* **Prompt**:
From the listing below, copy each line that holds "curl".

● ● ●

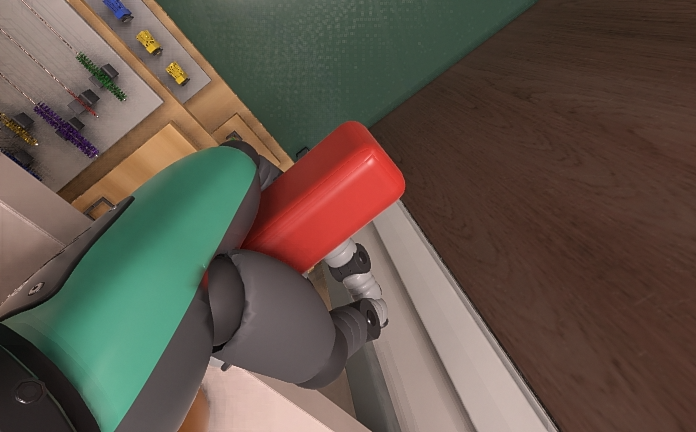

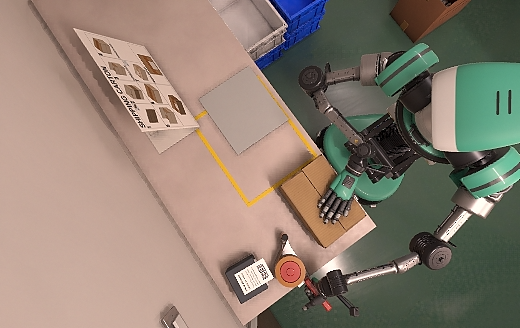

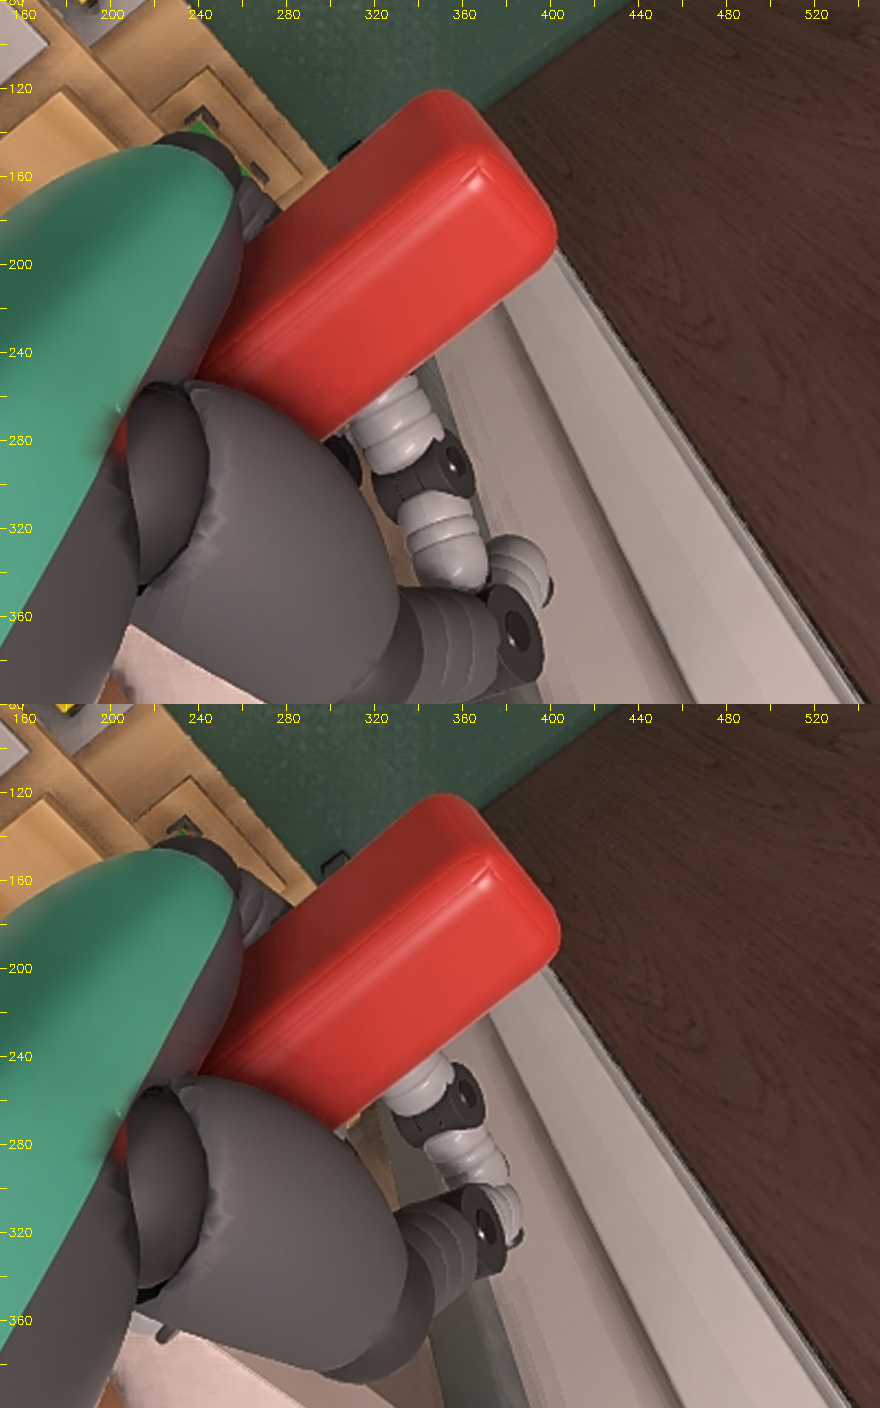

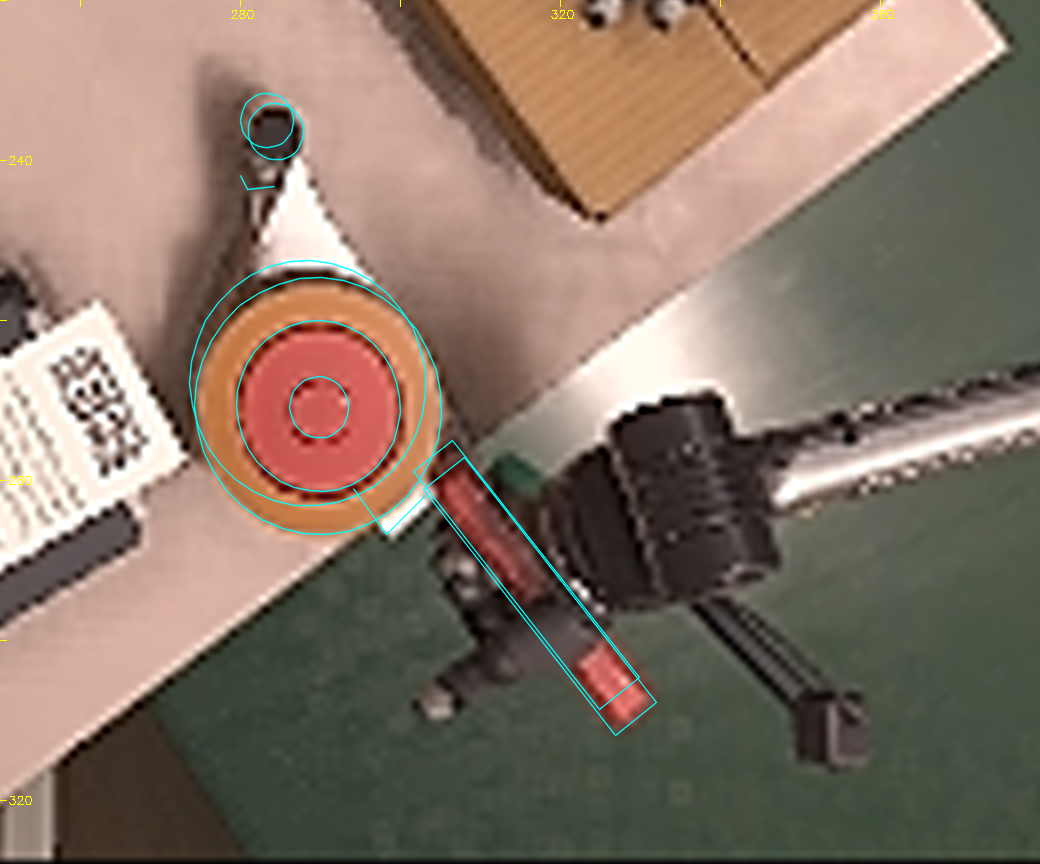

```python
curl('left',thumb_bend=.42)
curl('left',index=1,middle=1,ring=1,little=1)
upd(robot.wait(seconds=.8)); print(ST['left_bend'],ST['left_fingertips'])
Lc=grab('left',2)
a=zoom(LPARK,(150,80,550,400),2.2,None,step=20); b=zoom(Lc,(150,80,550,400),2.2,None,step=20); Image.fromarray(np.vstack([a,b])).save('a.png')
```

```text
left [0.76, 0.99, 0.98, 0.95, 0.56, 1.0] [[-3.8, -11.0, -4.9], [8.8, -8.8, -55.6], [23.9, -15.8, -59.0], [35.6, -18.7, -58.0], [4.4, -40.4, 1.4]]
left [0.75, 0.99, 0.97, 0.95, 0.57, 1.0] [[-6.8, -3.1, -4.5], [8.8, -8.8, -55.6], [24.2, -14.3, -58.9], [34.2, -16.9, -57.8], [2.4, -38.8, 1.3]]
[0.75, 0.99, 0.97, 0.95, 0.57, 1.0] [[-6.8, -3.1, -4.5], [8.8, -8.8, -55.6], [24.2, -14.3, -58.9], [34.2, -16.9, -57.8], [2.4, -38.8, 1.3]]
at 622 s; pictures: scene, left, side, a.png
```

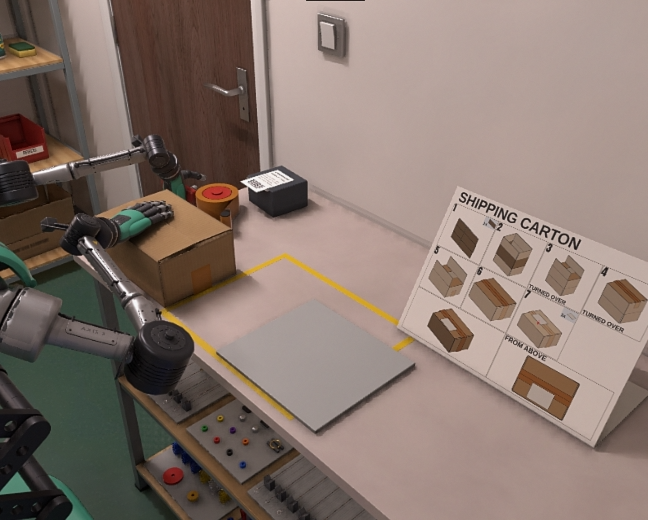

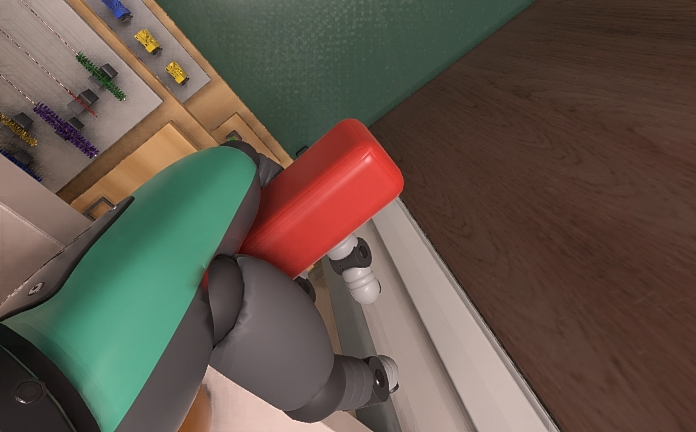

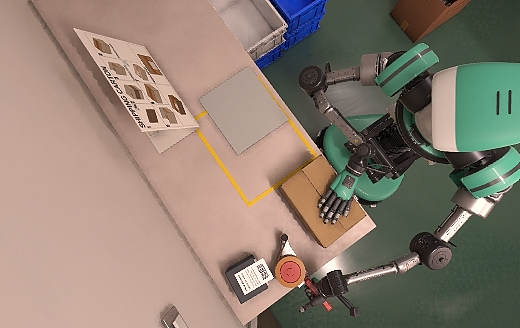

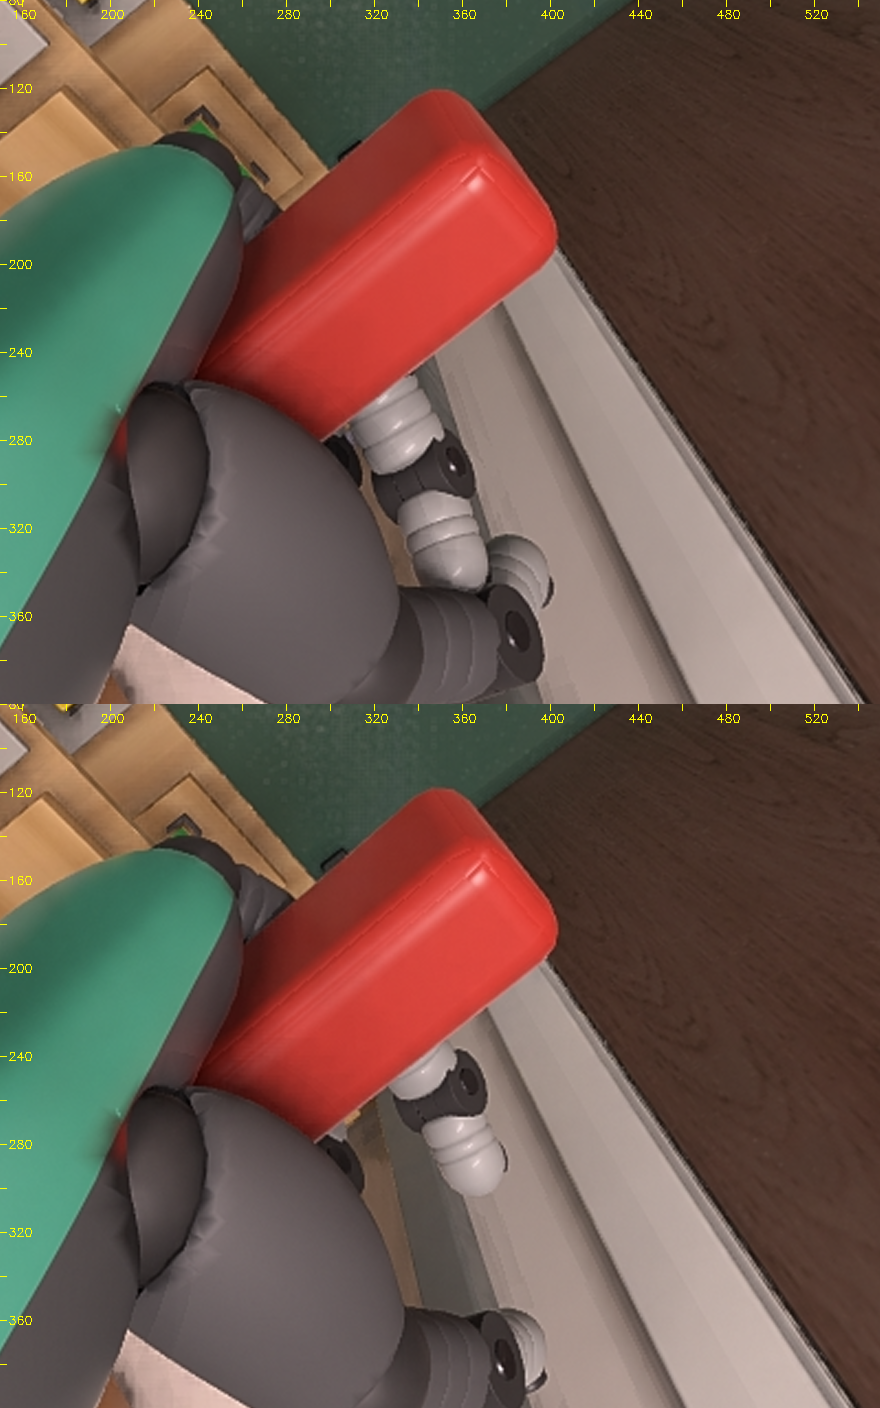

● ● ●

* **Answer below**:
curl('left',thumb_bend=.42)
curl('left',index=1,middle=1,ring=1,little=1)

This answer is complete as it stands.